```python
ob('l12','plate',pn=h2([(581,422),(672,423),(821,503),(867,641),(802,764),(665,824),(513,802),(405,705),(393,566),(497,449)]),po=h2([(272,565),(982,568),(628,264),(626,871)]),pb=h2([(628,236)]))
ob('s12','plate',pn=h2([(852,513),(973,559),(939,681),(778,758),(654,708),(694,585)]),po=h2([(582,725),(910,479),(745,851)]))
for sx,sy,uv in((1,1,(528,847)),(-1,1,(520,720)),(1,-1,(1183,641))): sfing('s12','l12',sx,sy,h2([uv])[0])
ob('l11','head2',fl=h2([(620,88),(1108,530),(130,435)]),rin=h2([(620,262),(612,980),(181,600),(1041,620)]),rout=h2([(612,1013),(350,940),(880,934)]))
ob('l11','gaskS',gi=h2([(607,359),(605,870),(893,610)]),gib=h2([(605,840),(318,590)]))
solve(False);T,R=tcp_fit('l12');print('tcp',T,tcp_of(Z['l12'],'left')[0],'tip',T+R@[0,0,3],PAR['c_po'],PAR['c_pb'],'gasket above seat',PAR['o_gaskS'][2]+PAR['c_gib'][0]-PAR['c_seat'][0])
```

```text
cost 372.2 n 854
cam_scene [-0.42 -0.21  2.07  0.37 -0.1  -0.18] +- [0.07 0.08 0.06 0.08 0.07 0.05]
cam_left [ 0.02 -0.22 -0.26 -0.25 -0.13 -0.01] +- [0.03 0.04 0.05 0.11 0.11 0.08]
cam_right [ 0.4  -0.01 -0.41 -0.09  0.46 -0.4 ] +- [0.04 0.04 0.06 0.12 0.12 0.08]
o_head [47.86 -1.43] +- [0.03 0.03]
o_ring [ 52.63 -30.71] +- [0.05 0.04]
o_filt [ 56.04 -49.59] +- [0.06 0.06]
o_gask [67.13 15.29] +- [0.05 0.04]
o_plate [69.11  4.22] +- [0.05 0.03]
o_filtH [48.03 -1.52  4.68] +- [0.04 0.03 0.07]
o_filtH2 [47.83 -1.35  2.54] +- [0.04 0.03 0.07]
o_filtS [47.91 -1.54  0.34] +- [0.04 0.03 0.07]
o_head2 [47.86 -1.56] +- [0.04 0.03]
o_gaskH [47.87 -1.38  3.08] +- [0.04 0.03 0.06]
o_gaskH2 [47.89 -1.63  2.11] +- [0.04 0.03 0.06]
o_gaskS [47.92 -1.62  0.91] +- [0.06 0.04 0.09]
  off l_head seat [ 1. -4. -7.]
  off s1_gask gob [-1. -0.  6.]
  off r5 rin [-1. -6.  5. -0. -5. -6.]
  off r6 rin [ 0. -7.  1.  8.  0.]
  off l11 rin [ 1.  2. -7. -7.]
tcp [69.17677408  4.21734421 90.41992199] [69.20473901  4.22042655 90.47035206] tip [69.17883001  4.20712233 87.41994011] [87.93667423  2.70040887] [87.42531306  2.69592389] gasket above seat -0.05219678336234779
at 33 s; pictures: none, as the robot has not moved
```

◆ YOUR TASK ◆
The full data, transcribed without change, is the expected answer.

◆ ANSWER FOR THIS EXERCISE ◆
```python
ob('l12','plate',pn=h2([(581,422),(672,423),(821,503),(867,641),(802,764),(665,824),(513,802),(405,705),(393,566),(497,449)]),po=h2([(272,565),(982,568),(628,264),(626,871)]),pb=h2([(628,236)]))
ob('s12','plate',pn=h2([(852,513),(973,559),(939,681),(778,758),(654,708),(694,585)]),po=h2([(582,725),(910,479),(745,851)]))
for sx,sy,uv in((1,1,(528,847)),(-1,1,(520,720)),(1,-1,(1183,641))): sfing('s12','l12',sx,sy,h2([uv])[0])
ob('l11','head2',fl=h2([(620,88),(1108,530),(130,435)]),rin=h2([(620,262),(612,980),(181,600),(1041,620)]),rout=h2([(612,1013),(350,940),(880,934)]))
ob('l11','gaskS',gi=h2([(607,359),(605,870),(893,610)]),gib=h2([(605,840),(318,590)]))
solve(False);T,R=tcp_fit('l12');print('tcp',T,tcp_of(Z['l12'],'left')[0],'tip',T+R@[0,0,3],PAR['c_po'],PAR['c_pb'],'gasket above seat',PAR['o_gaskS'][2]+PAR['c_gib'][0]-PAR['c_seat'][0])
```

```text
cost 372.2 n 854
cam_scene [-0.42 -0.21  2.07  0.37 -0.1  -0.18] +- [0.07 0.08 0.06 0.08 0.07 0.05]
cam_left [ 0.02 -0.22 -0.26 -0.25 -0.13 -0.01] +- [0.03 0.04 0.05 0.11 0.11 0.08]
cam_right [ 0.4  -0.01 -0.41 -0.09  0.46 -0.4 ] +- [0.04 0.04 0.06 0.12 0.12 0.08]
o_head [47.86 -1.43] +- [0.03 0.03]
o_ring [ 52.63 -30.71] +- [0.05 0.04]
o_filt [ 56.04 -49.59] +- [0.06 0.06]
o_gask [67.13 15.29] +- [0.05 0.04]
o_plate [69.11  4.22] +- [0.05 0.03]
o_filtH [48.03 -1.52  4.68] +- [0.04 0.03 0.07]
o_filtH2 [47.83 -1.35  2.54] +- [0.04 0.03 0.07]
o_filtS [47.91 -1.54  0.34] +- [0.04 0.03 0.07]
o_head2 [47.86 -1.56] +- [0.04 0.03]
o_gaskH [47.87 -1.38  3.08] +- [0.04 0.03 0.06]
o_gaskH2 [47.89 -1.63  2.11] +- [0.04 0.03 0.06]
o_gaskS [47.92 -1.62  0.91] +- [0.06 0.04 0.09]
  off l_head seat [ 1. -4. -7.]
  off s1_gask gob [-1. -0.  6.]
  off r5 rin [-1. -6.  5. -0. -5. -6.]
  off r6 rin [ 0. -7.  1.  8.  0.]
  off l11 rin [ 1.  2. -7. -7.]
tcp [69.17677408  4.21734421 90.41992199] [69.20473901  4.22042655 90.47035206] tip [69.17883001  4.20712233 87.41994011] [87.93667423  2.70040887] [87.42531306  2.69592389] gasket above seat -0.05219678336234779
at 33 s; pictures: none, as the robot has not moved
```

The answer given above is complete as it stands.